– Русские должны пересобраться, понимаешь? – воодушевленно воскликнул Вадим, и я понял, что наше положение перестало его интересовать. Мой друг загорелся какой-то мыслью. – Мы должны пройти через точку сингулярности, системно трансформироваться. В новой ситуации старые действия будут приводить к иным результатам. Банальный пример. Пытаются разработать какой-нибудь новый танк. Сроки вырастают втрое, бюджет – вчетверо, деньги разворовываются, а на выходе – дюжина прототипов, да и те недоработаны. Или подчиняют новую территорию, а издержки выше выгод. Нужно, чтобы сами основы системы качественно трансформировались.

– И что же станет такой точкой? – спросил я без энтузиазма.

– Кризис. Сильный внешний импульс. Возможно, большая война. Хорошо, если хватит внешней заварушки. Но я думаю, что не обойдется без череды революций, переворотов и гражданской войны.

– История подогреет наш котел с водой, а на выходе получится паровой двигатель?

– Мы должны совершить фазовый переход. Сейчас мы похожи на жидкость, на странную мутную жижу, которую постепенно сковывает лед равнодушия, дряблости и бессилия. Мы проваливаемся в сон вместе с западным миром, позволяем связать себя ненужными обязательствами. А мы должны стать чем-то газообразным. Даже так: мы должны стать плазмой! Но в нынешнем обществе нет сил для такого перехода. Потому нужно инициирующее событие, которое высвободит энергию нации. Альтернатива – увядание и разложение.

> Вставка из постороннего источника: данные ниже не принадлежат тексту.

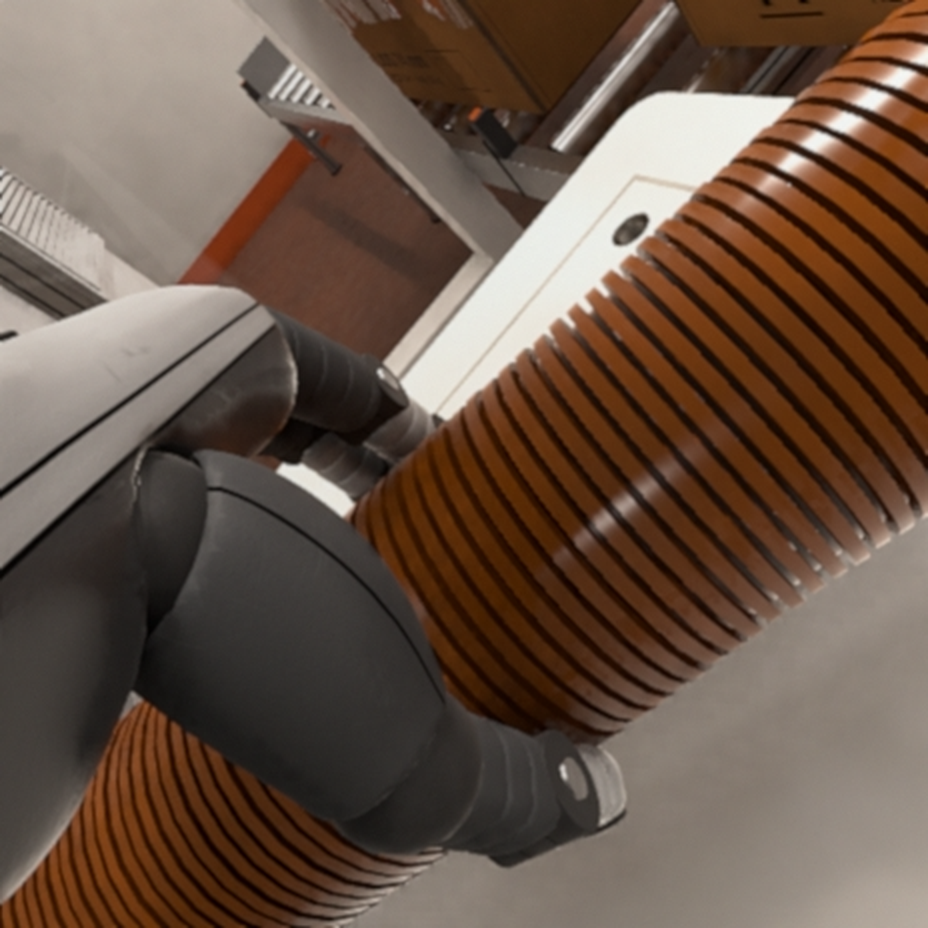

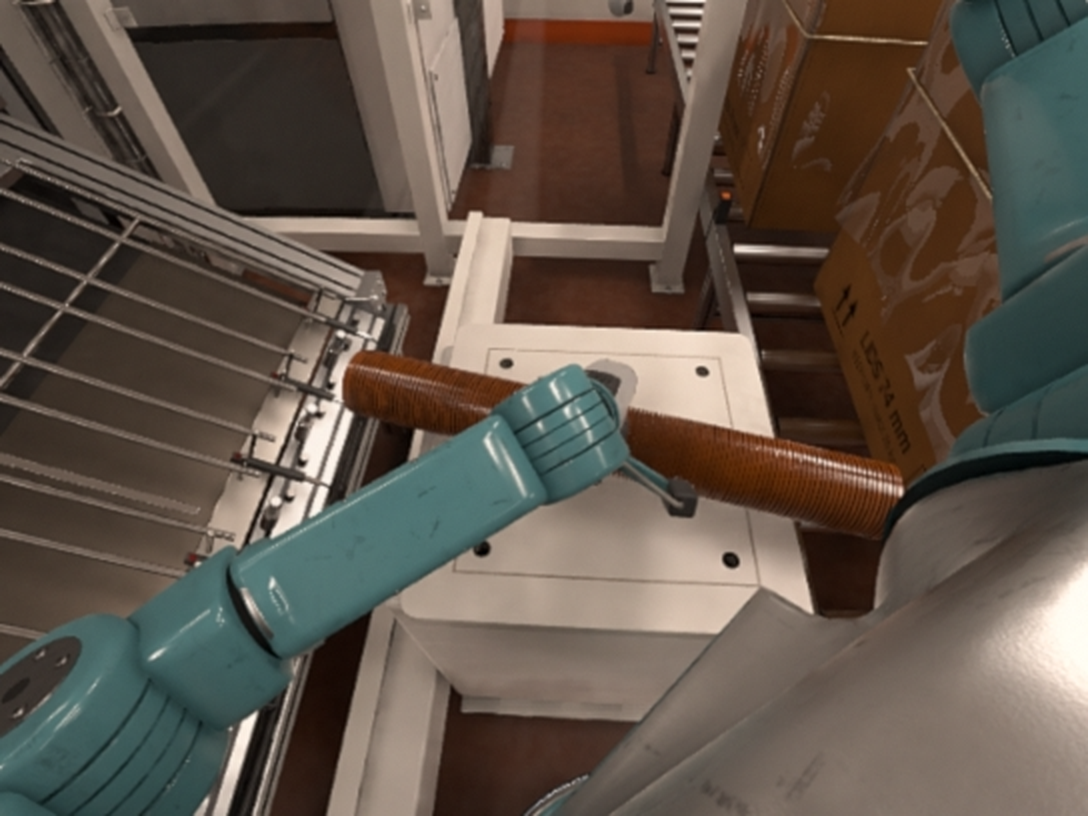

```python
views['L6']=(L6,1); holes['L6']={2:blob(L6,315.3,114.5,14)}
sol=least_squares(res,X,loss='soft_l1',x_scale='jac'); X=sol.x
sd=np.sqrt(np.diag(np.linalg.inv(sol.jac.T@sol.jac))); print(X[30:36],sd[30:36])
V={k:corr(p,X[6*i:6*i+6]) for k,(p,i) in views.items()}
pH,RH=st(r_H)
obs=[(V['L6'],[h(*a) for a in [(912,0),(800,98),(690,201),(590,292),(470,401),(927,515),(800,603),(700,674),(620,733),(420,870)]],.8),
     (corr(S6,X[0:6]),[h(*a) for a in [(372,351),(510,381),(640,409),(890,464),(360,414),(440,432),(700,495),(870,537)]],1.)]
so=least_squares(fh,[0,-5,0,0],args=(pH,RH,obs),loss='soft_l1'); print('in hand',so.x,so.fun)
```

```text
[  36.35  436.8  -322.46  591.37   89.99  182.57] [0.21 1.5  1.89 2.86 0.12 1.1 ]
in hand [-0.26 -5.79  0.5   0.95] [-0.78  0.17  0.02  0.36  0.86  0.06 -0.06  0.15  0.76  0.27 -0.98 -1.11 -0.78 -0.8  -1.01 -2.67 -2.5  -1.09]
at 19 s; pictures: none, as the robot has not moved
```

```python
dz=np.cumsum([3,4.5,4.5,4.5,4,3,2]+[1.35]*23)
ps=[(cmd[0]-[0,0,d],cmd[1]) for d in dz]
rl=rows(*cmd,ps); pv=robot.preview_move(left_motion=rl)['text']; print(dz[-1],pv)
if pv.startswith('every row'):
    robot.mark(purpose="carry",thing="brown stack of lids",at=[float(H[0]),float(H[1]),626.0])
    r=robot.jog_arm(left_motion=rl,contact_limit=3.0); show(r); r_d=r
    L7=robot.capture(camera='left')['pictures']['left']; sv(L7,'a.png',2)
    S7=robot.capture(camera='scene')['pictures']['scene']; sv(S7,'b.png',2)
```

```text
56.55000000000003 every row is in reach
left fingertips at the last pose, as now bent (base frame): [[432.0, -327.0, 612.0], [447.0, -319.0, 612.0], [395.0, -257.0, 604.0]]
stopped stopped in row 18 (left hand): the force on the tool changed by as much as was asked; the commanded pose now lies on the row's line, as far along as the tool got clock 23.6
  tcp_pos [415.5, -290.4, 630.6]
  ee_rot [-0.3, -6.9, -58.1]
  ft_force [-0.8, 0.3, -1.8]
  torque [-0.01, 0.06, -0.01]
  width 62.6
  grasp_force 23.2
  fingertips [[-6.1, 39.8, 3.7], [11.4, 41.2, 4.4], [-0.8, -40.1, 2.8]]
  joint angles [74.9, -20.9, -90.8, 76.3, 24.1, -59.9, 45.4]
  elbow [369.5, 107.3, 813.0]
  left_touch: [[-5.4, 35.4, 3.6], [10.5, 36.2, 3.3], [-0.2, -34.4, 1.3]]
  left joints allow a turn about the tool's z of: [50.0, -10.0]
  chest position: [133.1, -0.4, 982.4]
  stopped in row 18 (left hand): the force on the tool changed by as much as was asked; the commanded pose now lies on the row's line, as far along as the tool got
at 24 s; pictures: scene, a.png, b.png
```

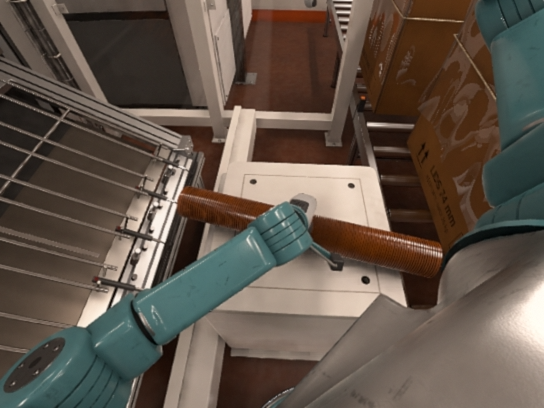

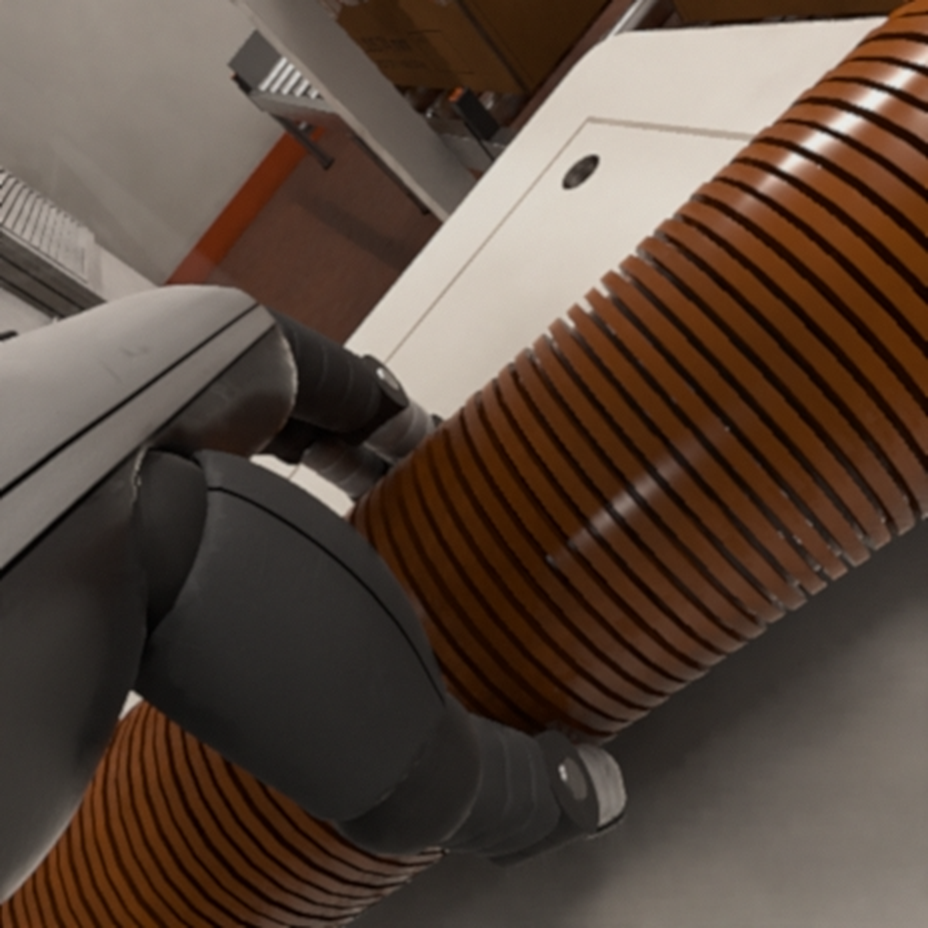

– Это чертовски наивно. Я допускаю некую смуту в обозримом будущем, но гражданская война нас погубит. Это как прыгнуть в пекло, чтобы обрести молодость, – ответил я, а Вадим снисходительно покачал головой. – Раз ты не согласен, ответь. Старообрядцы сжигали себя и верили, что в огненном срубе мученики не сгорают, а превращаются в сладкие румяные караваи, которые попадают к самому Господу на всепречудную трапезу. Их самосожжения тоже были точками сингулярности?

– В некотором смысле. Откуда знать, в конце концов? Более того, и нам с тобой не мешало бы прыгнуть в пекло, чтобы преобразиться и перейти в некое новое состояние. Есть «через тернии – к звездам». Нам же лучше «из маргиналов – в генералы». Иначе я буду до пенсии строчить статейки, а ты – код. Может, в тимлиды выбьешься, – последнее Вадим произнес язвительно.

– В конце концов, что делать с демографией? Из-за войн и революций в прошлом веке мы лишились возможности стать по-настоящему большой нацией. Сейчас население сокращается. Война – тем более, гражданская – добьет русских окончательно.

– Ты не понимаешь. Кризис станет нашей точкой бифуркации! Мы или скатимся в полный хаос и будем разорваны на куски, или воспрянем в совершенно новом обличии. А демография – мелочь и решается по щелчку пальца. Была бы воля! – И как же, позволь поинтересоваться? – тут уж я не сдержался и усмехнулся.

– Очень просто! – Вадим проигнорировал скепсис. – Для начала следует официально обвинить режим, установившийся в семнадцатом – на край, в девяносто первом – году, в геноциде русских. Потом надо закрепить право погибших по воле преступных действий власти на вторую жизнь. Воскрешение отцов – долг сыновей. Как у Федорова[16], помнишь? Затем эксгумируем и, кого сможем, клонируем. Конечно, в первую очередь нужно концентрироваться на выдающихся личностях: героях войны, ученых, талантливых организаторах. Клонируем миллионов сто-сто пятьдесят и дело в шляпе! Добавь сюда автоматизацию многих сфер жизни.

– Ты слишком часто смотришь Курехина. Скоро до белых марокканских карликов дойдешь.

– А ты боишься мыслить радикально! Стискиваешь себя рамками, которые заданы в прошлом, а теперь поддерживаются трусами и неудачниками.